Knowledge@Wharton interviewed two of the authors of the "Idea Generation and the Quality of the Best Idea" article, Wharton Professors Christian Terwiesch and Karl Ulrich, in an article called "How Group Dynamics May Be Killing Innovation." The goal, they said, should be about finding good ideas, not simply increasing the number of ideas.

When it comes to innovation "what really matters is not getting many good ideas, but getting one or two exceptional ideas. That's really what innovation is all about," says Terwiesch.

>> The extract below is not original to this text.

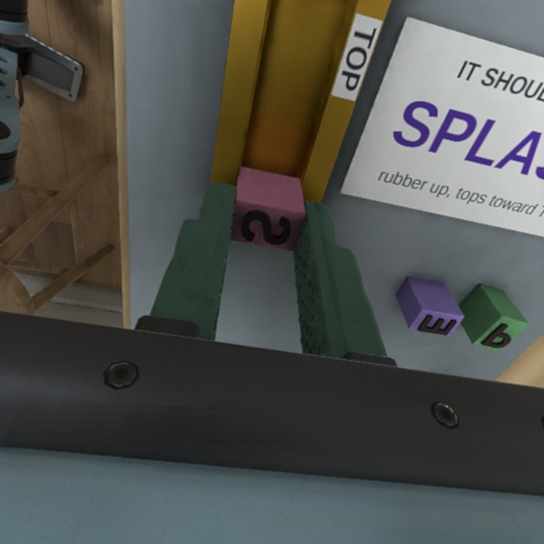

But if you're getting lots of ideas, shouldn't that naturally lead to more "exceptional ideas?"

Not necessarily.

"The evaluation part is critical.," Terwiesch says. "It's no good generating a great idea if you don't recognize the idea as great. It's like me sitting here and saying I had the idea for Amazon. If I had the idea but didn't do anything about it, then it really doesn't matter that I had the idea."

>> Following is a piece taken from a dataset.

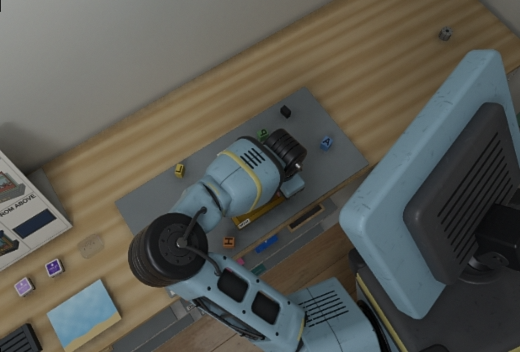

And project teams are not very good at recognizing and developing great ideas. For example, here are 4 reasons that team dynamics can get in the way of innovation:
    • Team members self-censor themselves to avoid upsetting a colleague or to go along with the status quo
    • Too many people in the room doesn't provide enough time for everybody to be heard and have their ideas discussed
    • "Build-up" or the tendency of people to expand on ideas that have already been accepted by the team at the expense of considering other ideas
    • The tendency to defer to authority or up the hierarchical team structure, i.e. "the boss is always right"
Also, Terwiesch says, "We find huge differences in people's levels of creativity, and we just have to face it. We're not all good singers and we're not all good runners, so why should we expect that we all are good idea generators?"

What are some things that teams can do to work around the innovation-killing team dynamics?

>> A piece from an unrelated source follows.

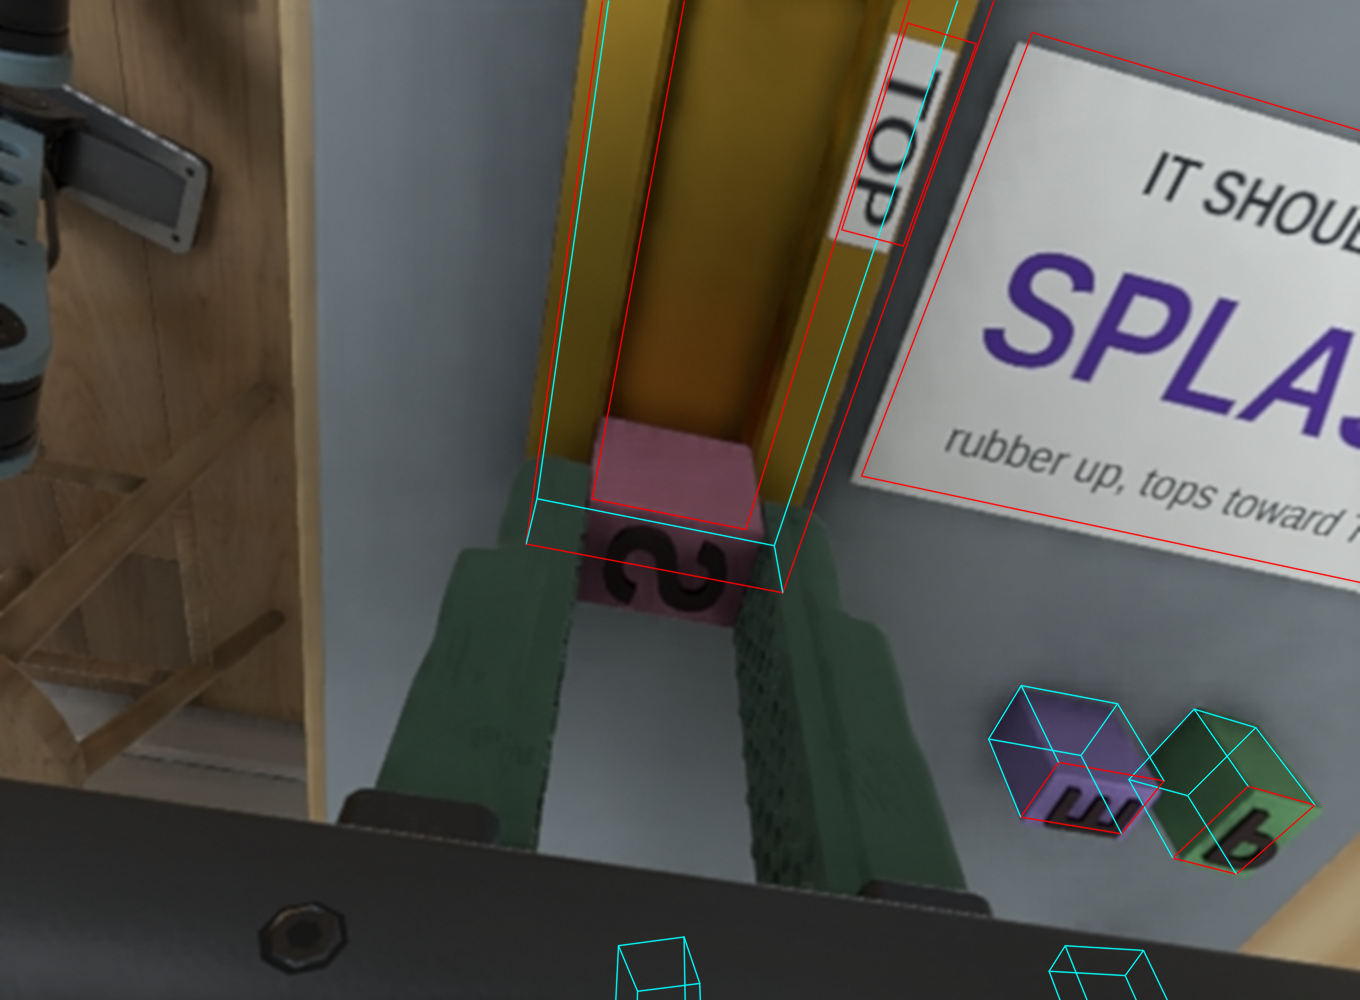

In their book "Innovation Tournaments: Creating and Selecting Exceptional Opportunities," Terwiesch and Ulrich suggest that putting more structure around the early idea generation process can help ensure that quality ideas bubble to the surface. They recommend using a virtual "suggestion box" to collect ideas and "coordinated competitions" to filter exceptional ideas. 

Terwiesch adds, "People like having a process because they understand that it's fair. In a typical brainstorming meeting, it's not fair and everybody knows it: The boss is always right."

He also says that it is important to prevent the group dynamics in brainstorming sessions from killing early ideas. "Your initial thoughts are very vital to the company because they are your unbiased opinion."

According to Ulrich, "We have found that, in the early phases of idea generation, providing very specific process guideposts for individuals [such as] 'Generate at least 10 ideas and submit them by Wednesday,' ensures that all members of a team contribute and that they devote sufficient creative energy to the problem." 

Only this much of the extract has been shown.